Fitch, one of the big three U.S. credit rating agencies along with Moody’s and Standard & Poor’s, said in a recent press release that it will no longer provide sovereign credit rating for Lebanon, which has been in default on its dollar-denominated debt since 2020. It also affirmed, until further notice, Lebanon’s Long-Term Foreign- and Local-Currency Issuer Default Ratings (IDR) at ‘Restricted Default’ (RD), which it has imposed in 2020.
Fitch justified its decision to remove Lebanon from the list of countries it monitors by pointing out that it “no longer has sufficient information,” in the absence of “national accounts” and “fiscal data” since 2021. Indeed, Lebanon’s Central Administration of Statistics (CAS) only recently published the national accounts for 2021, two years after finalizing those for 2020. They are public and accessible through its website. A spokesperson for CAS told L’Orient-Le Jour that the national accounts for 2022 could be published by autumn.
The latest official figures published by the Finance Ministry, with the exception of budget forecasts, date back to December 2021, Sabine Hatem, a senior economist and director of cooperation and partnerships at the Institute of Finance Basil Fuleihan, an agency affiliated with the ministry, told L’Orient-Le Jour.
Loss of qualified personnel
“The data we’re working with are those taken from the adopted budgets [i.e. those for 2022 and 2024, as the 2023 budget is still a draft], as well as those collected from the Department of Public Expenditure, which do not cover all financial flows, particularly cash flows,” said the economist. The Finance Ministry lost a significant proportion of its qualified staff since the start of the crisis, during which civil service salaries collapsed, in line with the value of the lira, and have yet to return to how they were before 2019.
Fitch last updated its rating for Lebanon last summer. The agency had maintained Lebanon’s long-term and short-term foreign currency debt (Eurobonds) at “RD,” just one notch before total default, while creditors are still waiting for a restructuring of Lebanese debt.
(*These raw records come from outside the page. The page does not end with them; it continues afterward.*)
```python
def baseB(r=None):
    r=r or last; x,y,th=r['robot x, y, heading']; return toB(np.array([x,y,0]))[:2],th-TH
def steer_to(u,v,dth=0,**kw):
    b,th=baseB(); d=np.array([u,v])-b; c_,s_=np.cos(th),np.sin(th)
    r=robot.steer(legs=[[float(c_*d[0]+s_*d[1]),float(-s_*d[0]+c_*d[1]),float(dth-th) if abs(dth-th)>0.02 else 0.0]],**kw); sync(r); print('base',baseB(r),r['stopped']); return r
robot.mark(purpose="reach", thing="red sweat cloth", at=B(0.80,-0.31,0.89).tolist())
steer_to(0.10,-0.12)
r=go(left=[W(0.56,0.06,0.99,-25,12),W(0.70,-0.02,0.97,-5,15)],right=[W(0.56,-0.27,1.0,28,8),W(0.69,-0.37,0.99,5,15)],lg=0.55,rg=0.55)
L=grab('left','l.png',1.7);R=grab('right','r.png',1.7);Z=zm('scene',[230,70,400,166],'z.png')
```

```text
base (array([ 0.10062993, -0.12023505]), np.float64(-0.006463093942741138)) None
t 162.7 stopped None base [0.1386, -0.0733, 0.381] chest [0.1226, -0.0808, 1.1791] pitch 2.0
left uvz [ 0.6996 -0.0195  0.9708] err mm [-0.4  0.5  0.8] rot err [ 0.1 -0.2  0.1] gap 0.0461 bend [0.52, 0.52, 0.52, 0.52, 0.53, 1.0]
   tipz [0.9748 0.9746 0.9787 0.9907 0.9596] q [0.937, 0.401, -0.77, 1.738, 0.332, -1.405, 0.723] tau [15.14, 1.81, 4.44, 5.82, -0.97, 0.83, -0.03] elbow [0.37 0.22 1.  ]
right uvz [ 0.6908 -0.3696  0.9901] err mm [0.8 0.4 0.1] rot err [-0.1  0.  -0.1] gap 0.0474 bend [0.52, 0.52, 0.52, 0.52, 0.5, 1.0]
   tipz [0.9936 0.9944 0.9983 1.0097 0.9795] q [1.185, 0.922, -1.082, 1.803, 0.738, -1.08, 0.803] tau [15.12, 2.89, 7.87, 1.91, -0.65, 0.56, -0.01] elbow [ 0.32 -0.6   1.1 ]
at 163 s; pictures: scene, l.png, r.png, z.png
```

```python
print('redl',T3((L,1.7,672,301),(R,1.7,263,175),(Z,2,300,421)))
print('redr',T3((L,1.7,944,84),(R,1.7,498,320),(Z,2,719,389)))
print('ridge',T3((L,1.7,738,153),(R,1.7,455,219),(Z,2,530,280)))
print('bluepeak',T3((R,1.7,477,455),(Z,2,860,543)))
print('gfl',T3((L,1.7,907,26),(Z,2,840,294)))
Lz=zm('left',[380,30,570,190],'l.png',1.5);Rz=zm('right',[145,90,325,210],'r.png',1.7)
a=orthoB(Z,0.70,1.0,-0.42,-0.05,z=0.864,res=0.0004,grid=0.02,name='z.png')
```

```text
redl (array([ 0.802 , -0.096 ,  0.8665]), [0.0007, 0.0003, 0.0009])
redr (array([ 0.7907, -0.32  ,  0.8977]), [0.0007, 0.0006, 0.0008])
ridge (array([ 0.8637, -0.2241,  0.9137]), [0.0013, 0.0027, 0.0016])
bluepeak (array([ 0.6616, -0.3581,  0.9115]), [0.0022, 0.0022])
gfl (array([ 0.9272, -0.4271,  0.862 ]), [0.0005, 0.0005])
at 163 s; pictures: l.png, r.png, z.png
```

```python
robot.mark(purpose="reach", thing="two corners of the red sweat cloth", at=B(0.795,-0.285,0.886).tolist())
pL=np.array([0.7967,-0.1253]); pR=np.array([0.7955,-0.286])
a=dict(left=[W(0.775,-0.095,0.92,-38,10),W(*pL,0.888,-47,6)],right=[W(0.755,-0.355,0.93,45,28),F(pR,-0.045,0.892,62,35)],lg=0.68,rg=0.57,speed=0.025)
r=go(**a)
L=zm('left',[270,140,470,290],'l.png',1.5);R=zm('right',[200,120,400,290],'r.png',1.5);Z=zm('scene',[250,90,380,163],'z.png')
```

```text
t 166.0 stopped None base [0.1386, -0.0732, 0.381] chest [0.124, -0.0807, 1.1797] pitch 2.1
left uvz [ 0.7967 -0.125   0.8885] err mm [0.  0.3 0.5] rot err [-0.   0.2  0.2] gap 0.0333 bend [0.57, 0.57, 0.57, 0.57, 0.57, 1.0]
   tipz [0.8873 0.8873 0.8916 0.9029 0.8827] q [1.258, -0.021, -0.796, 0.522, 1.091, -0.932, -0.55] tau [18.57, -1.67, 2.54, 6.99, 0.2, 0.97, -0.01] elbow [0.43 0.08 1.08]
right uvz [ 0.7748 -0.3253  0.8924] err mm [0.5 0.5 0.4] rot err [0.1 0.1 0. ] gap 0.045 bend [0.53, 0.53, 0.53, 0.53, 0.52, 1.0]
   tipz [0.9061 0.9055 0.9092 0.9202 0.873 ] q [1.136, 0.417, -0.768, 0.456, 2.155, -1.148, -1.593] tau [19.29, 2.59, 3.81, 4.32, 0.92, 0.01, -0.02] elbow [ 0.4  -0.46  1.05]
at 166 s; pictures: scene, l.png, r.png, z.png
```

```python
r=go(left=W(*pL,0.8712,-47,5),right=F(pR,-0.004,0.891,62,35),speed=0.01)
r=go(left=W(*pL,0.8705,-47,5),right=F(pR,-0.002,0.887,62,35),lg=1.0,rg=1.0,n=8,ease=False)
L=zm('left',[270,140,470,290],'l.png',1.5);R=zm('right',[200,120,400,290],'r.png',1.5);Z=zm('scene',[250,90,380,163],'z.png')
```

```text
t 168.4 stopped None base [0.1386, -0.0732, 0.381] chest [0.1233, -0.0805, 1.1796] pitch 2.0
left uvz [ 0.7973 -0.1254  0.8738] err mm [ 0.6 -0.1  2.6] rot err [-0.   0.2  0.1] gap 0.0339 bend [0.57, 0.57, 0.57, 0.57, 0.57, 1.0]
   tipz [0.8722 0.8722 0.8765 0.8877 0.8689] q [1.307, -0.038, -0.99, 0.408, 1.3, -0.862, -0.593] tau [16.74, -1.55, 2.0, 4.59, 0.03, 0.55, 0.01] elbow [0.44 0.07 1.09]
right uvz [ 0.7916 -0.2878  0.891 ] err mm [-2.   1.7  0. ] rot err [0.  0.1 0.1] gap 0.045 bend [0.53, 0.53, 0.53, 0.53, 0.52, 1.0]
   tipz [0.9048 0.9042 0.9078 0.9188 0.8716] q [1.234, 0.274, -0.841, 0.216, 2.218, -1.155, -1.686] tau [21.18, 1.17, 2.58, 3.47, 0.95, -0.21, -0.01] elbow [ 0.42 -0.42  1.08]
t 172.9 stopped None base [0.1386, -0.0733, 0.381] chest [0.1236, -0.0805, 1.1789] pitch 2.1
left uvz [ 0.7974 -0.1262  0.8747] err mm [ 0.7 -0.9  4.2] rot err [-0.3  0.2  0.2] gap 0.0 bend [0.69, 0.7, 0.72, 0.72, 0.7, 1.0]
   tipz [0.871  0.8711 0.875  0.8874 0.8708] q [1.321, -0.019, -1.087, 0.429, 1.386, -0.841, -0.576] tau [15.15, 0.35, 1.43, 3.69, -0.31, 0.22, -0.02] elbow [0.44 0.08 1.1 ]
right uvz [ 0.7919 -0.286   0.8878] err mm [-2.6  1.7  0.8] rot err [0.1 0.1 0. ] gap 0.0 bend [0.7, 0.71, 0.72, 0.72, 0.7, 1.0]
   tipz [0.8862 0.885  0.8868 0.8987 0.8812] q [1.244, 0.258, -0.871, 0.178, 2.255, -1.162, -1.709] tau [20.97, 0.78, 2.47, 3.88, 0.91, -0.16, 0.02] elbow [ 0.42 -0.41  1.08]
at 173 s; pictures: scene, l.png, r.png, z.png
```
This rating has remained unchanged since the government defaulted on its Eurobond payments. The debt was worth over $30 billion before its value collapsed following the default. According to Marwan Barakat, head of research at Bank Audi, the average price of Eurobonds on the secondary market is currently 6.75 cents, which has not changed for some time now. This debt is partly held by Lebanese banks and the Banque du Liban (BDL).
In its latest rating, Fitch indicated that the Eurobond restructuring process is still at a standstill, to justify the “RD” for Lebanon’s foreign debt. For the local currency, the agency pointed out that “the government has not resumed interest payment on BDL’s holdings of local-currency securities.”
It added that “local-currency debt to private creditors is still being serviced. Authorities have not requested a local-currency debt restructuring.”
The country is rated “C” (default with little prospect for recovery) by Moody’s, which changed the outlook to “stable” in December. In early 2024, S&P Global Ratings affirmed its ‘SD/SD’ (selective default) long- and short-term foreign currency ratings on Lebanon.